John Francis Dodge and his brother Horace were original investors in Ford Motor Company who sold their interest to Henry Ford and established their own company, the Dodge Motor Company, in 1914.[3] Both brothers died in 1920, leaving their respective widows very wealthy women. Matilda Dodge Wilson, John's widow, married in 1924 to Alfred Wilson, was interested in stage productions and decided to use part of her fortune to build a venue in Detroit to serve as home to a repertory troupe, and to host touring Broadway performers. She hired the prominent Detroit architectural firm of Smith, Hinchman & Grylls who assigned William Kapp to design the building, and spent $1.5 million on the construction.
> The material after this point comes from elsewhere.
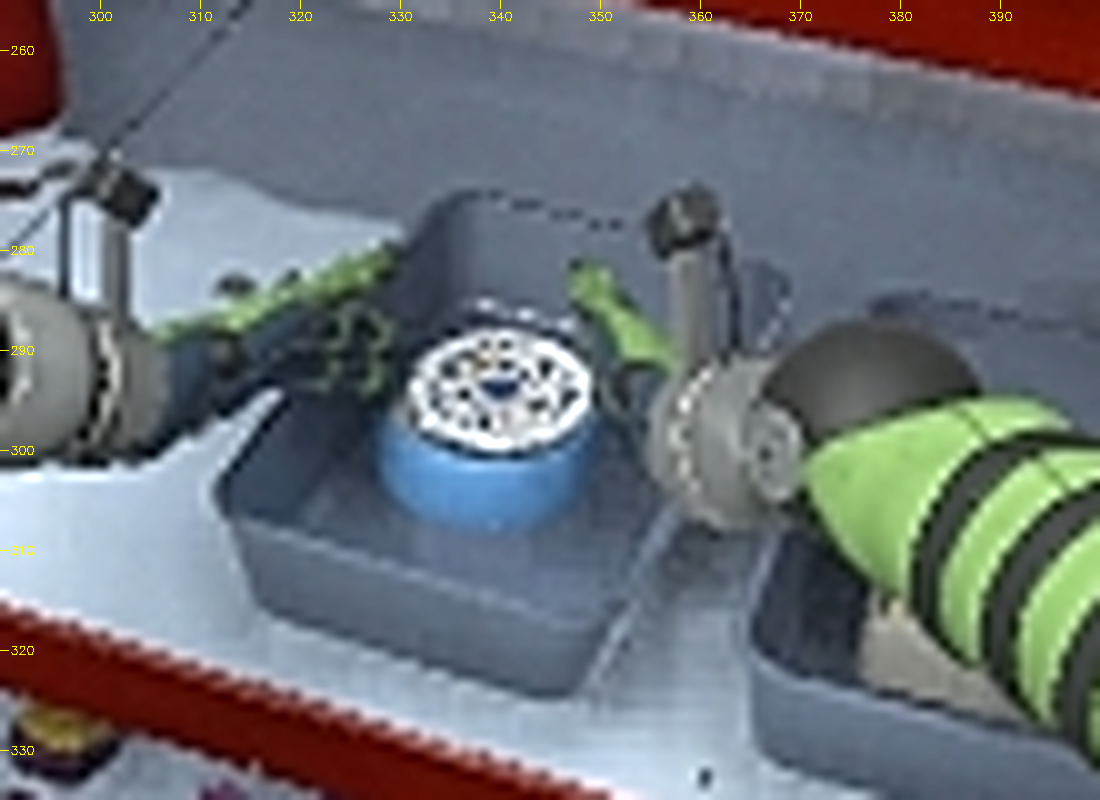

At the time of its opening in 1928, the building was dubbed the Wilson Theatre.

In 1944, Mrs. Wilson sold the theater to Henry Reichhold, who renamed the theater “Music Hall,” determined to make it a permanent home for the Detroit Symphony Orchestra. Broadcast capabilities were added for thousands to listen in on the Ford Sunday Evening Hour. Audiences were thrilled as the orchestra and variety pieces filled the house with talent.

After being purchased by steel company executive Mervyn Gaskin in 1953, music hall was converted into the world’s second Cinerama theater, featuring an enormous curved screen, 3 synchronized projectors and 7 channels of stereophonic sound. To support the screen, the opera boxes were removed and the decorative details in the auditorium were all painted brown.

In 1971, Music Hall became home of the fledgling Michigan Opera Theatre. The opera company staged most of its productions here through the 1984 season. Restoration efforts began in 1973 and continued for several years. In 1974, the venue was renamed the Music Hall Center for Performing Arts. It is currently the only venue in Detroit built expressly to present live performances.

In 1995, Music Hall underwent a major renovation; this time costing 6.5 million to return it to its original grandeur. Today, Music Hall stands as the last of Detroit’s remaining authentic stage theaters and the city’s premier venue for jazz, theater and dance.